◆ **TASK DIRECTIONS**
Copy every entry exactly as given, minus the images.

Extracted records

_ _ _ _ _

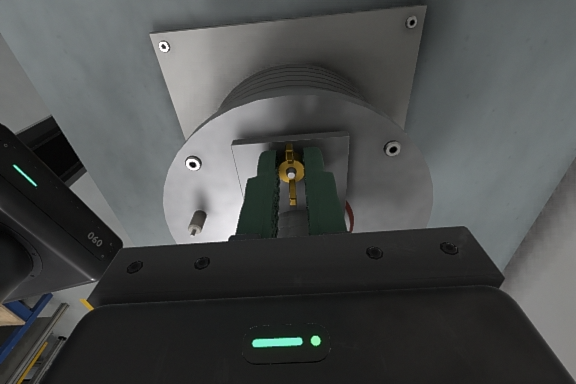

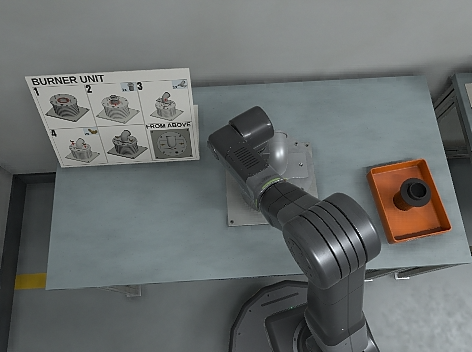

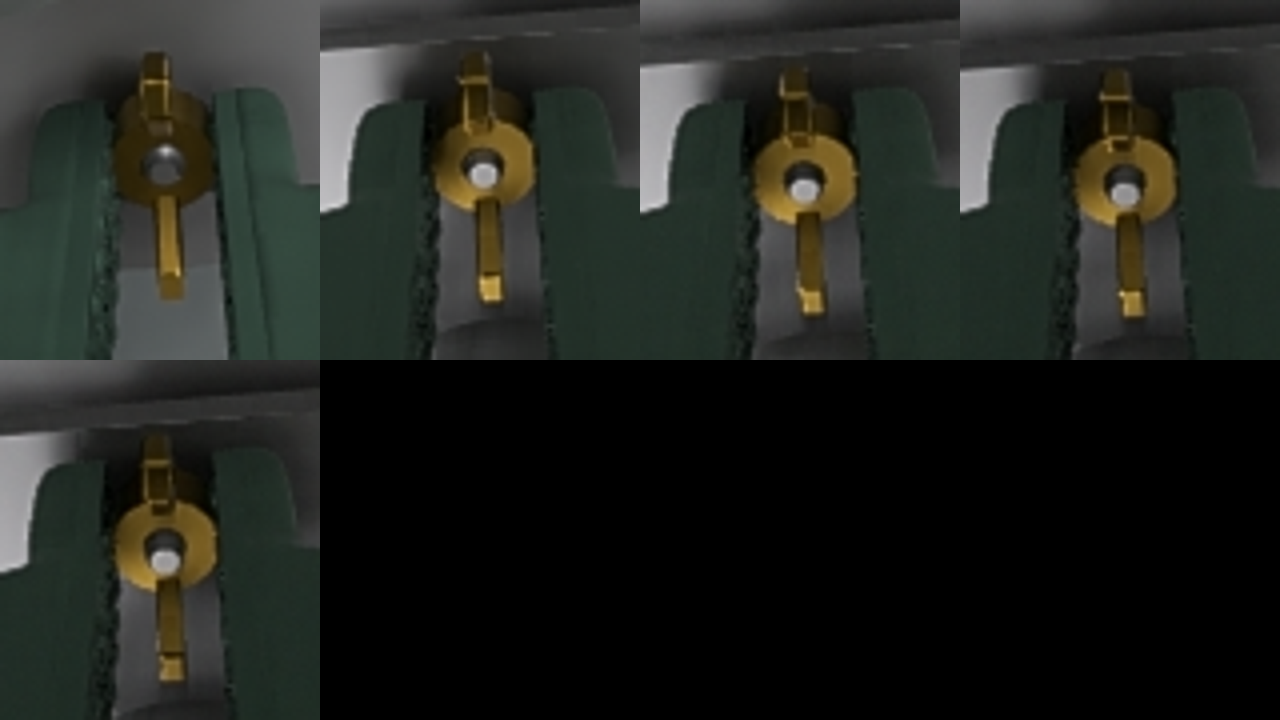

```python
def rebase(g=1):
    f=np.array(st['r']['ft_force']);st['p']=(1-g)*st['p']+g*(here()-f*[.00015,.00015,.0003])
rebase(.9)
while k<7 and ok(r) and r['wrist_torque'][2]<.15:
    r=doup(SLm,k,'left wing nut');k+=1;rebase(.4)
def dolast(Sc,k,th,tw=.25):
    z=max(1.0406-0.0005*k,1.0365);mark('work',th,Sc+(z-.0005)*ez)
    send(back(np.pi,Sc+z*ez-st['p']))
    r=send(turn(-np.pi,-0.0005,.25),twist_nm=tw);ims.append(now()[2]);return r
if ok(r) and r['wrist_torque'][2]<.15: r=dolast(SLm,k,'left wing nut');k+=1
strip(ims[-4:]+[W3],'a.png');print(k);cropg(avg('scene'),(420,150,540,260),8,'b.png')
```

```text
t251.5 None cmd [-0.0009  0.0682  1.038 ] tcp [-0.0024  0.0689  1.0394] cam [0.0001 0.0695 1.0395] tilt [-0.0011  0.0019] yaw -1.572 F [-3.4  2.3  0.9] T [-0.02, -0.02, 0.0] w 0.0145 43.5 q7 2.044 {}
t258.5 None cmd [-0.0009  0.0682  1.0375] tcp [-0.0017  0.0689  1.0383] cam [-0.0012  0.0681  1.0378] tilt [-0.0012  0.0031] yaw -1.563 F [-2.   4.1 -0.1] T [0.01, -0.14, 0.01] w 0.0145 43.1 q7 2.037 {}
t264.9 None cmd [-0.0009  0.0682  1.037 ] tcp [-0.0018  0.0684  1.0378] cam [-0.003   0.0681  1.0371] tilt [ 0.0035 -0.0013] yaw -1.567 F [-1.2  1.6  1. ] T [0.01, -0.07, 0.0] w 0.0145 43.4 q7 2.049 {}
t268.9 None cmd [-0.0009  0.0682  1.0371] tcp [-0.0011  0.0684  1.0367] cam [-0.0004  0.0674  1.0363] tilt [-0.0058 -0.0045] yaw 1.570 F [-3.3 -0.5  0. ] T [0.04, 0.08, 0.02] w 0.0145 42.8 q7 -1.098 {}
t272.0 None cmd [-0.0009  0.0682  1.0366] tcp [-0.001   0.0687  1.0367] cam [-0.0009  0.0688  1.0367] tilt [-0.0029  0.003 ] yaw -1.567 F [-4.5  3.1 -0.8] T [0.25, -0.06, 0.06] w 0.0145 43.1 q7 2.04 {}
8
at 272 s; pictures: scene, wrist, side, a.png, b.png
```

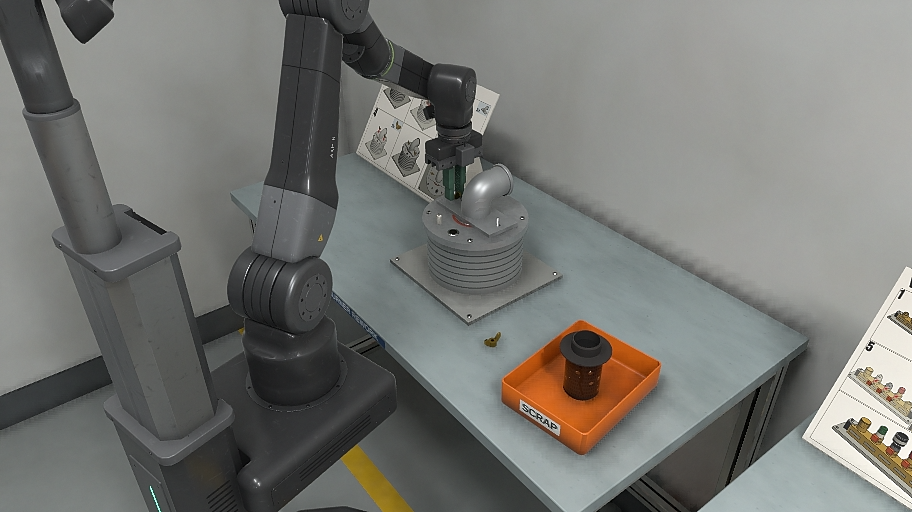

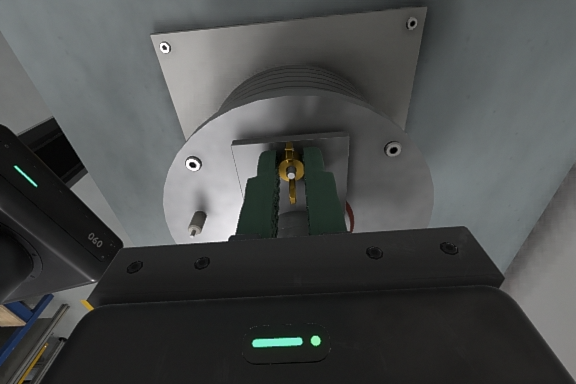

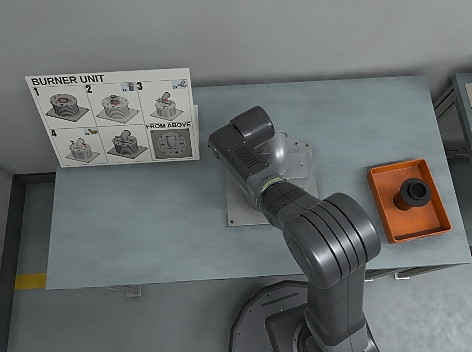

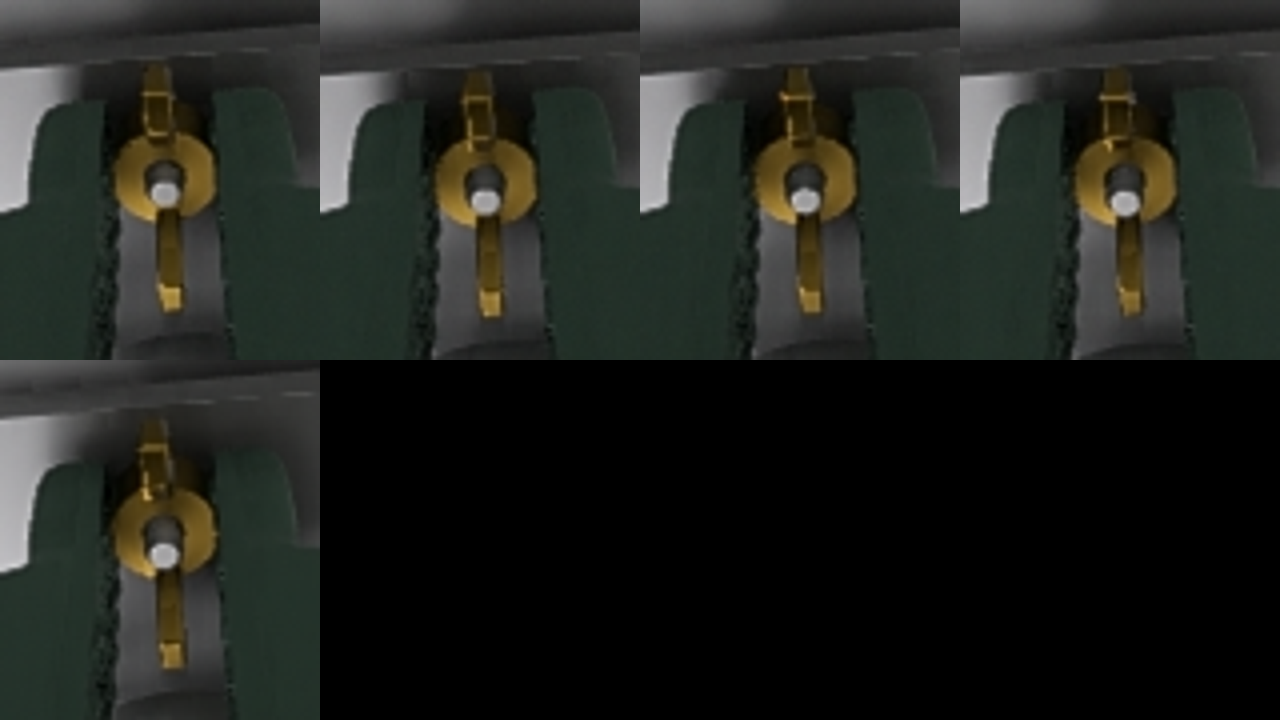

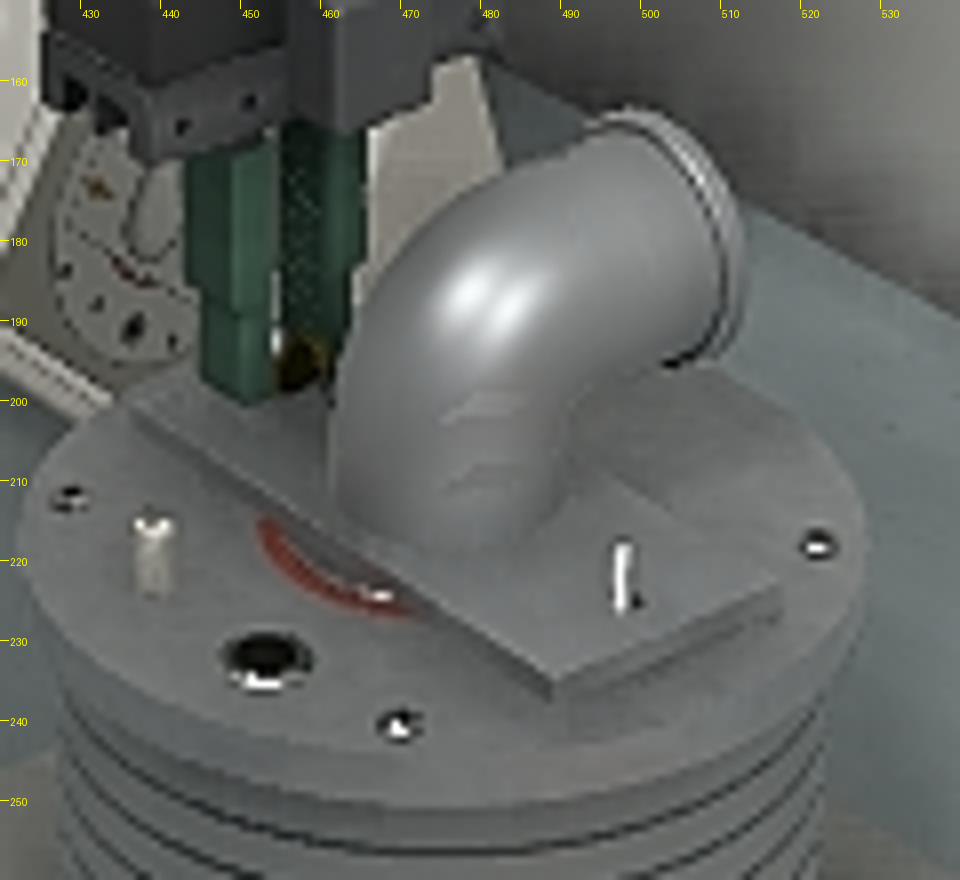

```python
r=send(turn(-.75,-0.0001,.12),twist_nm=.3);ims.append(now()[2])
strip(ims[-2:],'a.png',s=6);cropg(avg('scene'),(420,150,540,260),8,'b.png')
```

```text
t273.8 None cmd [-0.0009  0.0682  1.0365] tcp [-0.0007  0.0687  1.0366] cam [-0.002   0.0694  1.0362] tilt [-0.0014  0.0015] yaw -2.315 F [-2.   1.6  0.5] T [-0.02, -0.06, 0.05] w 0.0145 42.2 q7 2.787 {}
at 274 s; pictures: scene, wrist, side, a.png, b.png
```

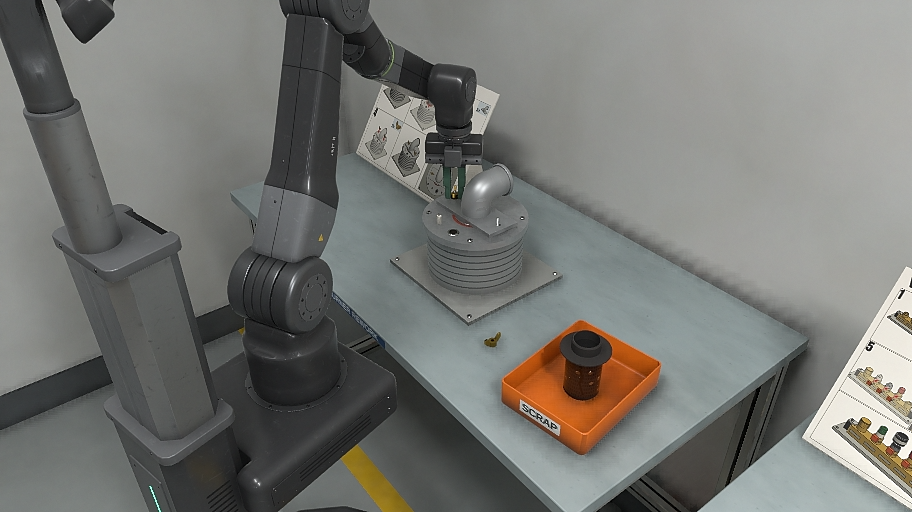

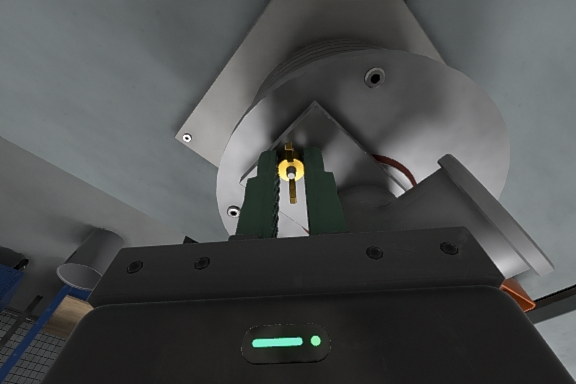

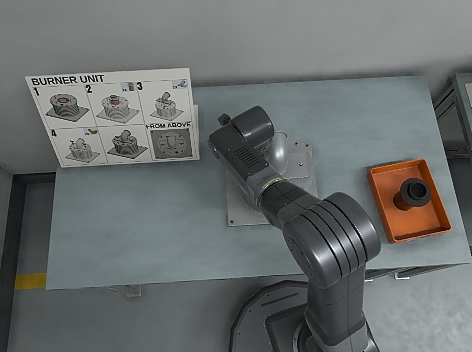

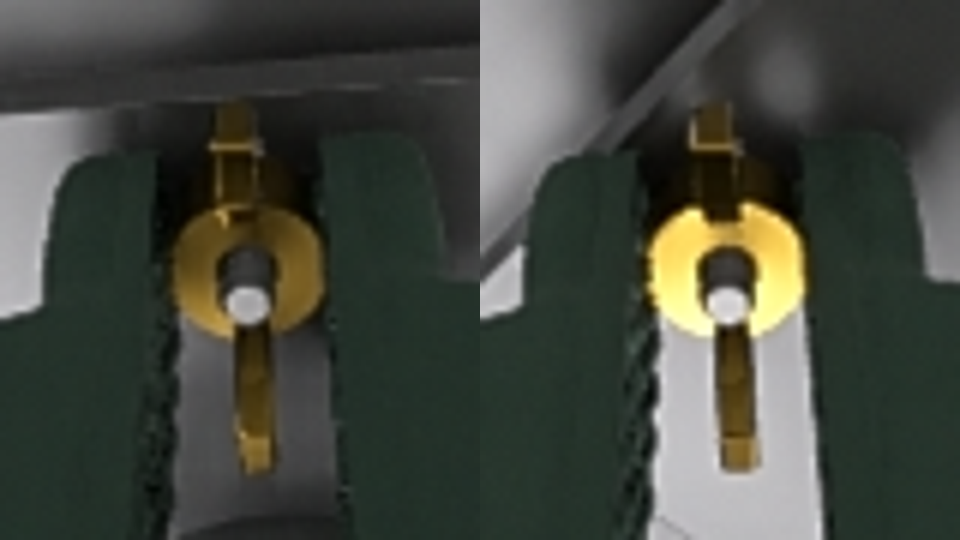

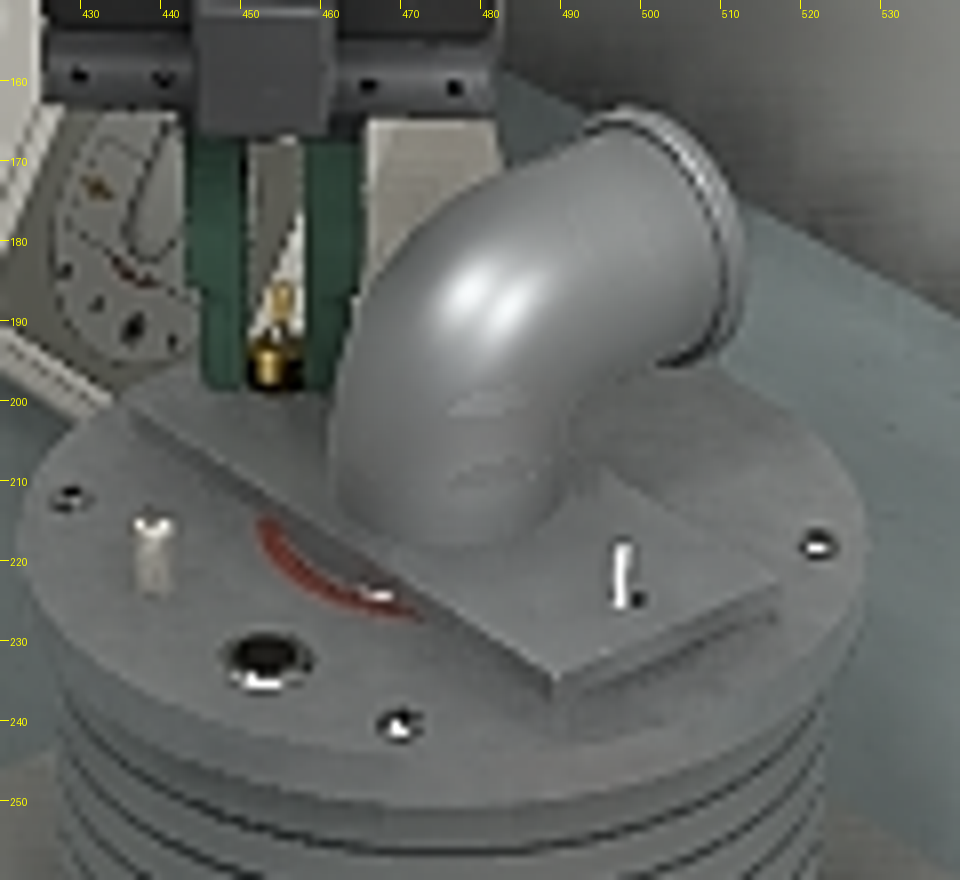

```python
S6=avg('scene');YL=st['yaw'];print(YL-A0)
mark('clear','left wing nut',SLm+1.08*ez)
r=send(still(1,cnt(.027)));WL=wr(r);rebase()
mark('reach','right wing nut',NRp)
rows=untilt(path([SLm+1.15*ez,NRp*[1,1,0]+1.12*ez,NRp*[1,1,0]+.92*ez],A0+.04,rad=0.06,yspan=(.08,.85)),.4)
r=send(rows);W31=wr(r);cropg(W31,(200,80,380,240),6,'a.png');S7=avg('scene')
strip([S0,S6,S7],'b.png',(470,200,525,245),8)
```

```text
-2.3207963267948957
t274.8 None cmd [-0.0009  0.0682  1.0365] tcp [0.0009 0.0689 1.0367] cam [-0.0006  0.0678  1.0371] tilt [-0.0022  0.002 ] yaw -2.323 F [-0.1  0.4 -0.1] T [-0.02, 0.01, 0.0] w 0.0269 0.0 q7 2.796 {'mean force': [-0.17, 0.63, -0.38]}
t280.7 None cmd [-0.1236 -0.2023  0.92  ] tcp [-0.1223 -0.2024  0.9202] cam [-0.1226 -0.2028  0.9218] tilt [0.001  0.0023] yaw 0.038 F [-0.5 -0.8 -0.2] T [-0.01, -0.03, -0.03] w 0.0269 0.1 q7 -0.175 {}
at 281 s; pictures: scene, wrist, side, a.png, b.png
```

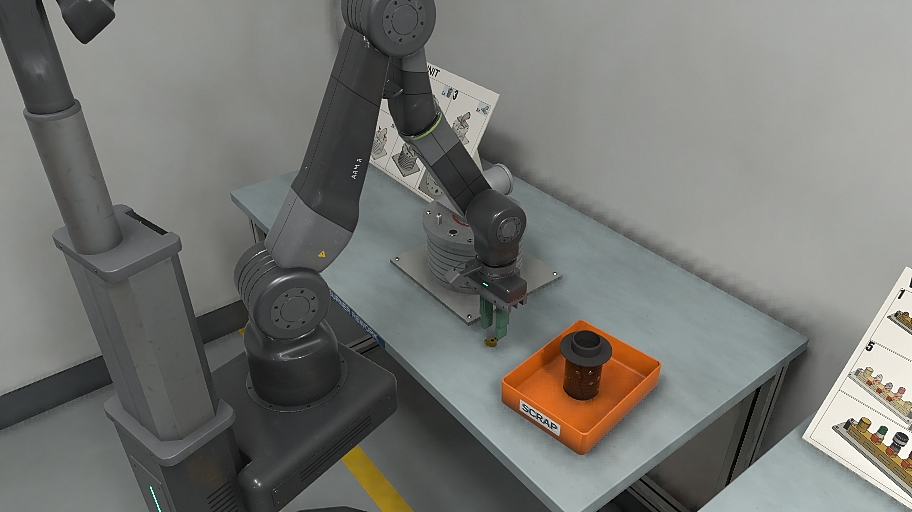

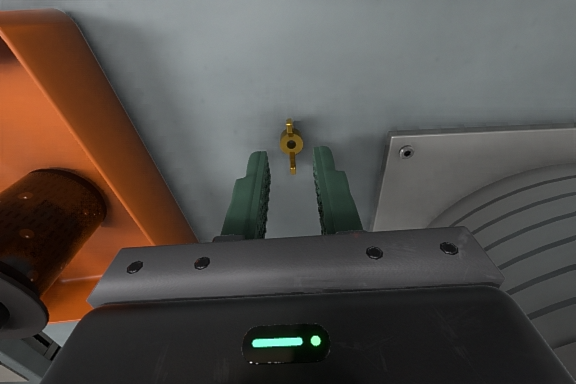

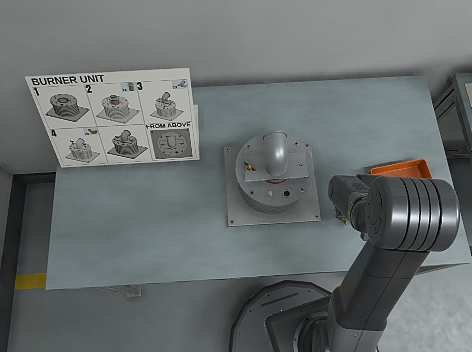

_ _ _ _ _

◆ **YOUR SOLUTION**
```python
def rebase(g=1):
    f=np.array(st['r']['ft_force']);st['p']=(1-g)*st['p']+g*(here()-f*[.00015,.00015,.0003])
rebase(.9)
while k<7 and ok(r) and r['wrist_torque'][2]<.15:
    r=doup(SLm,k,'left wing nut');k+=1;rebase(.4)
def dolast(Sc,k,th,tw=.25):
    z=max(1.0406-0.0005*k,1.0365);mark('work',th,Sc+(z-.0005)*ez)
    send(back(np.pi,Sc+z*ez-st['p']))
    r=send(turn(-np.pi,-0.0005,.25),twist_nm=tw);ims.append(now()[2]);return r
if ok(r) and r['wrist_torque'][2]<.15: r=dolast(SLm,k,'left wing nut');k+=1
strip(ims[-4:]+[W3],'a.png');print(k);cropg(avg('scene'),(420,150,540,260),8,'b.png')
```

```text
t251.5 None cmd [-0.0009  0.0682  1.038 ] tcp [-0.0024  0.0689  1.0394] cam [0.0001 0.0695 1.0395] tilt [-0.0011  0.0019] yaw -1.572 F [-3.4  2.3  0.9] T [-0.02, -0.02, 0.0] w 0.0145 43.5 q7 2.044 {}
t258.5 None cmd [-0.0009  0.0682  1.0375] tcp [-0.0017  0.0689  1.0383] cam [-0.0012  0.0681  1.0378] tilt [-0.0012  0.0031] yaw -1.563 F [-2.   4.1 -0.1] T [0.01, -0.14, 0.01] w 0.0145 43.1 q7 2.037 {}
t264.9 None cmd [-0.0009  0.0682  1.037 ] tcp [-0.0018  0.0684  1.0378] cam [-0.003   0.0681  1.0371] tilt [ 0.0035 -0.0013] yaw -1.567 F [-1.2  1.6  1. ] T [0.01, -0.07, 0.0] w 0.0145 43.4 q7 2.049 {}
t268.9 None cmd [-0.0009  0.0682  1.0371] tcp [-0.0011  0.0684  1.0367] cam [-0.0004  0.0674  1.0363] tilt [-0.0058 -0.0045] yaw 1.570 F [-3.3 -0.5  0. ] T [0.04, 0.08, 0.02] w 0.0145 42.8 q7 -1.098 {}
t272.0 None cmd [-0.0009  0.0682  1.0366] tcp [-0.001   0.0687  1.0367] cam [-0.0009  0.0688  1.0367] tilt [-0.0029  0.003 ] yaw -1.567 F [-4.5  3.1 -0.8] T [0.25, -0.06, 0.06] w 0.0145 43.1 q7 2.04 {}
8
at 272 s; pictures: scene, wrist, side, a.png, b.png
```






```python
r=send(turn(-.75,-0.0001,.12),twist_nm=.3);ims.append(now()[2])
strip(ims[-2:],'a.png',s=6);cropg(avg('scene'),(420,150,540,260),8,'b.png')
```

```text
t273.8 None cmd [-0.0009  0.0682  1.0365] tcp [-0.0007  0.0687  1.0366] cam [-0.002   0.0694  1.0362] tilt [-0.0014  0.0015] yaw -2.315 F [-2.   1.6  0.5] T [-0.02, -0.06, 0.05] w 0.0145 42.2 q7 2.787 {}
at 274 s; pictures: scene, wrist, side, a.png, b.png
```






```python
S6=avg('scene');YL=st['yaw'];print(YL-A0)
mark('clear','left wing nut',SLm+1.08*ez)
r=send(still(1,cnt(.027)));WL=wr(r);rebase()
mark('reach','right wing nut',NRp)
rows=untilt(path([SLm+1.15*ez,NRp*[1,1,0]+1.12*ez,NRp*[1,1,0]+.92*ez],A0+.04,rad=0.06,yspan=(.08,.85)),.4)
r=send(rows);W31=wr(r);cropg(W31,(200,80,380,240),6,'a.png');S7=avg('scene')
strip([S0,S6,S7],'b.png',(470,200,525,245),8)
```

```text
-2.3207963267948957
t274.8 None cmd [-0.0009  0.0682  1.0365] tcp [0.0009 0.0689 1.0367] cam [-0.0006  0.0678  1.0371] tilt [-0.0022  0.002 ] yaw -2.323 F [-0.1  0.4 -0.1] T [-0.02, 0.01, 0.0] w 0.0269 0.0 q7 2.796 {'mean force': [-0.17, 0.63, -0.38]}
t280.7 None cmd [-0.1236 -0.2023  0.92  ] tcp [-0.1223 -0.2024  0.9202] cam [-0.1226 -0.2028  0.9218] tilt [0.001  0.0023] yaw 0.038 F [-0.5 -0.8 -0.2] T [-0.01, -0.03, -0.03] w 0.0269 0.1 q7 -0.175 {}
at 281 s; pictures: scene, wrist, side, a.png, b.png
```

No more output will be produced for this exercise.